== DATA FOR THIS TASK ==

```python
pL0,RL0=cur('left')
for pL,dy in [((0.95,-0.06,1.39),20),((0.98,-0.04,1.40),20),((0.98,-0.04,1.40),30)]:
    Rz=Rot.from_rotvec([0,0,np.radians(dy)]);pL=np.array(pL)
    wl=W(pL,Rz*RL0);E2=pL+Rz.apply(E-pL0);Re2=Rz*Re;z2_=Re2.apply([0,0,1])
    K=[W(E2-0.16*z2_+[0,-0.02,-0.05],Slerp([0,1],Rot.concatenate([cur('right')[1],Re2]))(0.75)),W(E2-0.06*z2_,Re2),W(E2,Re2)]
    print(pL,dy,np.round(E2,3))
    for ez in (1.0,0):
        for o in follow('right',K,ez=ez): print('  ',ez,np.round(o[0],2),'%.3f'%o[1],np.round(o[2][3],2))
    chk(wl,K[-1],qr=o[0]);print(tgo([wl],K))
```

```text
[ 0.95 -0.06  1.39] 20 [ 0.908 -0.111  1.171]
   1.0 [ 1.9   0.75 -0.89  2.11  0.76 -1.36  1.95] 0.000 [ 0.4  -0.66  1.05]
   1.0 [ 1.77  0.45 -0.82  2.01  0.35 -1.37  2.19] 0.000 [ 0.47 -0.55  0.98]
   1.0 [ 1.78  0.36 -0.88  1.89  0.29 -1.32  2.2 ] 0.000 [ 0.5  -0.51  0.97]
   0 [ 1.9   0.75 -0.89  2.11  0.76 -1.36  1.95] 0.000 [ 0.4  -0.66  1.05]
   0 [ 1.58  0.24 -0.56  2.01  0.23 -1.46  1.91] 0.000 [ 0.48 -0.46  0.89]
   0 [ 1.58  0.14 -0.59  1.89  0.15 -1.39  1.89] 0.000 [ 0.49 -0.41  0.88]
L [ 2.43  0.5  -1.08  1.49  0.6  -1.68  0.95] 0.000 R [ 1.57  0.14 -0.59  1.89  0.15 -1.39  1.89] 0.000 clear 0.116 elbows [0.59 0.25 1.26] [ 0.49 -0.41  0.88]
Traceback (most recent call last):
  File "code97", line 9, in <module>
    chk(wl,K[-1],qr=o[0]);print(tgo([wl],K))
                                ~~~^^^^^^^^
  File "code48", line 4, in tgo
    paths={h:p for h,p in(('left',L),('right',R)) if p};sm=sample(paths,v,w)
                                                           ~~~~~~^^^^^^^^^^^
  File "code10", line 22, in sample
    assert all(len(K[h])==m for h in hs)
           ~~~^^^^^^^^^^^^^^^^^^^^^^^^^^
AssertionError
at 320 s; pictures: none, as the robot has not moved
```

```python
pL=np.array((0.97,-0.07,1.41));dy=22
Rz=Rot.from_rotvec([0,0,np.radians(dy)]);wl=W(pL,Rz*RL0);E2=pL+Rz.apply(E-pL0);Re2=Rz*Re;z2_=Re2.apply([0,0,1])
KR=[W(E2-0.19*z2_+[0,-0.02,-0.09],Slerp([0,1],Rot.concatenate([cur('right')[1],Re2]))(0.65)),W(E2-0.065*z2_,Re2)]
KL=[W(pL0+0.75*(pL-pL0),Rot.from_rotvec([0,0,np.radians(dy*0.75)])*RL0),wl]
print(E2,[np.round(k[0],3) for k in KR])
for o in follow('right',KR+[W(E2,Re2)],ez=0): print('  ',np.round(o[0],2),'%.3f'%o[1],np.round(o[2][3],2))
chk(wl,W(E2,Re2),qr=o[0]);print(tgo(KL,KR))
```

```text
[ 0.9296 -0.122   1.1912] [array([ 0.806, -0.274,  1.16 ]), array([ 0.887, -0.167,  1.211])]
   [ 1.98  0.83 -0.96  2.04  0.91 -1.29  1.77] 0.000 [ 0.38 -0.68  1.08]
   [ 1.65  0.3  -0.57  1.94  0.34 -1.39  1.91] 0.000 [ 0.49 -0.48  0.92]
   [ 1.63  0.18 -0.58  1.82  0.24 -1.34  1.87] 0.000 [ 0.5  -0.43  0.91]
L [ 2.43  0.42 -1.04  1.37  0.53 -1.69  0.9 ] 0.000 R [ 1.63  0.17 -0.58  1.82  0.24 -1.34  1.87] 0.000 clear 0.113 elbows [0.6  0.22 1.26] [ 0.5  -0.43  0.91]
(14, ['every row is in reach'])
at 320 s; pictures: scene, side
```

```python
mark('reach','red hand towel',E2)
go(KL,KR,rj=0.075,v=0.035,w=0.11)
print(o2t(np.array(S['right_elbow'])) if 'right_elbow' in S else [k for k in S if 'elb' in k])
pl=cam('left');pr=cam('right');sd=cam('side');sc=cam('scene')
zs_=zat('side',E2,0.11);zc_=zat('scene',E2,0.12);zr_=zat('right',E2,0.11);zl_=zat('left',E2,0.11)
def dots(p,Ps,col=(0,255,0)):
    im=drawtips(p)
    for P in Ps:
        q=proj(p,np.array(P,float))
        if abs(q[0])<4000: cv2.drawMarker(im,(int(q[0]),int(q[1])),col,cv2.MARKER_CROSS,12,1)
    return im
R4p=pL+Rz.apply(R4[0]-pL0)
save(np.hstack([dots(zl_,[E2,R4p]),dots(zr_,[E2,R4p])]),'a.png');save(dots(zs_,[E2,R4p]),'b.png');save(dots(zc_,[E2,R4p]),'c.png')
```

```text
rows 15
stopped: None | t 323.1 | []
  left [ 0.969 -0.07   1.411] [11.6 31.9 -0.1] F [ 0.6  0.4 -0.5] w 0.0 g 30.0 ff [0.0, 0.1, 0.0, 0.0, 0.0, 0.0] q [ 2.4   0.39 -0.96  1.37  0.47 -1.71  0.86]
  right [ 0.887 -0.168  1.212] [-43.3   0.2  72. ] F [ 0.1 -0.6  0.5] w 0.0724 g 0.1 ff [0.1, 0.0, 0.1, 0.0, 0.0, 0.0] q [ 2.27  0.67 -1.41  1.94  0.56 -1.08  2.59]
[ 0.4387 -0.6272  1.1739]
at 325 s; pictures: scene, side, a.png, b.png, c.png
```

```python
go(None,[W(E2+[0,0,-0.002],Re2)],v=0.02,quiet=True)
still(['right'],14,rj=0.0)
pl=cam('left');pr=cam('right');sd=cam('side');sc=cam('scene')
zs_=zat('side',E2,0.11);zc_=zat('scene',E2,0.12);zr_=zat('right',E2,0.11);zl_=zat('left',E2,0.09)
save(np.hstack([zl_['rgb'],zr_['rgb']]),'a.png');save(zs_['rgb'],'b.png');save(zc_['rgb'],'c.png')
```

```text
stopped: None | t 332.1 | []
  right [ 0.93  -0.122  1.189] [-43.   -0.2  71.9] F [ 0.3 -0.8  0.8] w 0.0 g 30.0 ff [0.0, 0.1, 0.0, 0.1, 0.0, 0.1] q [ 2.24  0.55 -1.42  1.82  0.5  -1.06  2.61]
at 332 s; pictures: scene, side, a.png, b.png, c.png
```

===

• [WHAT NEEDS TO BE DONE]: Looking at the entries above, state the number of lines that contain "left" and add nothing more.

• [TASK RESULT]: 7